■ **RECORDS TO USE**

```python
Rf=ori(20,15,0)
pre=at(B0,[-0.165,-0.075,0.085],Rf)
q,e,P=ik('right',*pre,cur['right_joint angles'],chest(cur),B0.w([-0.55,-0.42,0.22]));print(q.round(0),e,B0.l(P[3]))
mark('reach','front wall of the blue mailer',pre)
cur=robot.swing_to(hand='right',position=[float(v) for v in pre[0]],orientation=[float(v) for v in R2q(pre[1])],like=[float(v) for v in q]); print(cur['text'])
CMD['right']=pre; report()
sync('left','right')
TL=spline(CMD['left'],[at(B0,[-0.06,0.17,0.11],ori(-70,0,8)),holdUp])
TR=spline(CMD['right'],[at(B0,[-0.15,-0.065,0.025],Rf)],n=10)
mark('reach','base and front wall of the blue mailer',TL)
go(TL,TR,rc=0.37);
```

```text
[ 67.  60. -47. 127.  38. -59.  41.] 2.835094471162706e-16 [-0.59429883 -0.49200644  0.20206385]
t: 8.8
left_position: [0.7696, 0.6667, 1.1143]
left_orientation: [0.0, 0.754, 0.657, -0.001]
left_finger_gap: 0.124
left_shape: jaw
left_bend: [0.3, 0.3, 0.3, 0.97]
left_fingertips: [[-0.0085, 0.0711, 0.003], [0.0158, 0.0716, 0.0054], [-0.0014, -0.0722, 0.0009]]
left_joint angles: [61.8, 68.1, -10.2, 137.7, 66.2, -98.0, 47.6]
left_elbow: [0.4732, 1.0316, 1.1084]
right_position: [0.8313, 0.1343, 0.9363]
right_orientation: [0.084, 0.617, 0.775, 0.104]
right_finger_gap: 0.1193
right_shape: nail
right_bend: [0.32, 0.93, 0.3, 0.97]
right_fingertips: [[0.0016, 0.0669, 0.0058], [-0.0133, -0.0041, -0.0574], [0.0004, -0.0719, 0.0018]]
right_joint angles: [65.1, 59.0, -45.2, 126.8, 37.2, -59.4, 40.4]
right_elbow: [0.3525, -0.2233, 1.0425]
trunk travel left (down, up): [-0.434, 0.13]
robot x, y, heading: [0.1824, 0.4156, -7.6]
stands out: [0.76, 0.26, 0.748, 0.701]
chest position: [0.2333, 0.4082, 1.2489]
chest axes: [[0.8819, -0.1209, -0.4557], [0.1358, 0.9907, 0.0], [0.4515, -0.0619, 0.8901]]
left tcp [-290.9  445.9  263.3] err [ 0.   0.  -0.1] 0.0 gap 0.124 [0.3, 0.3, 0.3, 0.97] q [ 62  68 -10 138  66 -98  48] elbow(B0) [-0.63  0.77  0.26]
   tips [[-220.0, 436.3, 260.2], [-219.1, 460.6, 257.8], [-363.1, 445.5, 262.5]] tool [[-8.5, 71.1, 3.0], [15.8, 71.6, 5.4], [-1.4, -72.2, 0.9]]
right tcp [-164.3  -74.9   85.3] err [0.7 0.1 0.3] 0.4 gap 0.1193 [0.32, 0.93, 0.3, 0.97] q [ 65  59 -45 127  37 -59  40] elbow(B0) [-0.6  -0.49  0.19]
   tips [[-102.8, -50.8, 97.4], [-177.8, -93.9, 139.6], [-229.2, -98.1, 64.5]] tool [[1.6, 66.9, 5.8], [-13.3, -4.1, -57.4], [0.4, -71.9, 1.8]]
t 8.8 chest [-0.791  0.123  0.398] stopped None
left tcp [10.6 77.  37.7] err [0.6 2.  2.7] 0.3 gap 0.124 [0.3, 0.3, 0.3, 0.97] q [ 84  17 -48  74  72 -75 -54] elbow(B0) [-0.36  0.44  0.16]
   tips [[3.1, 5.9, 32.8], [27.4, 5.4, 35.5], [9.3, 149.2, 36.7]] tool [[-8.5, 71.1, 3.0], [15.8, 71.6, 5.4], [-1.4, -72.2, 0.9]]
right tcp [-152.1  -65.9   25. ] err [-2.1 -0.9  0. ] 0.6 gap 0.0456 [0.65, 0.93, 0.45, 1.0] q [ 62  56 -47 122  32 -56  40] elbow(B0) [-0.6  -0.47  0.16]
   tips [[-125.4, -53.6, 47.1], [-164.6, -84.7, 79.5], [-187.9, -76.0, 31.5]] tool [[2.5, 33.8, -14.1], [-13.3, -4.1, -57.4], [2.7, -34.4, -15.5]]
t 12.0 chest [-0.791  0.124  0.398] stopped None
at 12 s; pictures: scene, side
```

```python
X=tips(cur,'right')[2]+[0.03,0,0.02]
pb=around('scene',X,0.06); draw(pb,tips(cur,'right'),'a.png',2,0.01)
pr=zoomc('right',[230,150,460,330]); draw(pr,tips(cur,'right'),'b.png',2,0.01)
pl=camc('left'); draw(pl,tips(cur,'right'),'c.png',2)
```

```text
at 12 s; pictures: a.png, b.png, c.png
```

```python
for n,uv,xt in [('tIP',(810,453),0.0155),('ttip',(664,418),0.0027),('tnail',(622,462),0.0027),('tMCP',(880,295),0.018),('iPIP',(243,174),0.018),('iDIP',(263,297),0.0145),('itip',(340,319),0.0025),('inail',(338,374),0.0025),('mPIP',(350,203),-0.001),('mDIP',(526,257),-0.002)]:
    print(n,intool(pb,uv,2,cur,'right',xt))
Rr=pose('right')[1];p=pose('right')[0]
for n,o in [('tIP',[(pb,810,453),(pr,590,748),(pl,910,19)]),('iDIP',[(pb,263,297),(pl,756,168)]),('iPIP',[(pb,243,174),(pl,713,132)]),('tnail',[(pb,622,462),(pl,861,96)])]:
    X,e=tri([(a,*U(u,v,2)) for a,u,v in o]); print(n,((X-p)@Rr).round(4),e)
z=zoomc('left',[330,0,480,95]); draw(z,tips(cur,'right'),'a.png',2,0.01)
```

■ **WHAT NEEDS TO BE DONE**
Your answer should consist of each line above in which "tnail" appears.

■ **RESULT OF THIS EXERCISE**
for n,uv,xt in [('tIP',(810,453),0.0155),('ttip',(664,418),0.0027),('tnail',(622,462),0.0027),('tMCP',(880,295),0.018),('iPIP',(243,174),0.018),('iDIP',(263,297),0.0145),('itip',(340,319),0.0025),('inail',(338,374),0.0025),('mPIP',(350,203),-0.001),('mDIP',(526,257),-0.002)]:
for n,o in [('tIP',[(pb,810,453),(pr,590,748),(pl,910,19)]),('iDIP',[(pb,263,297),(pl,756,168)]),('iPIP',[(pb,243,174),(pl,713,132)]),('tnail',[(pb,622,462),(pl,861,96)])]:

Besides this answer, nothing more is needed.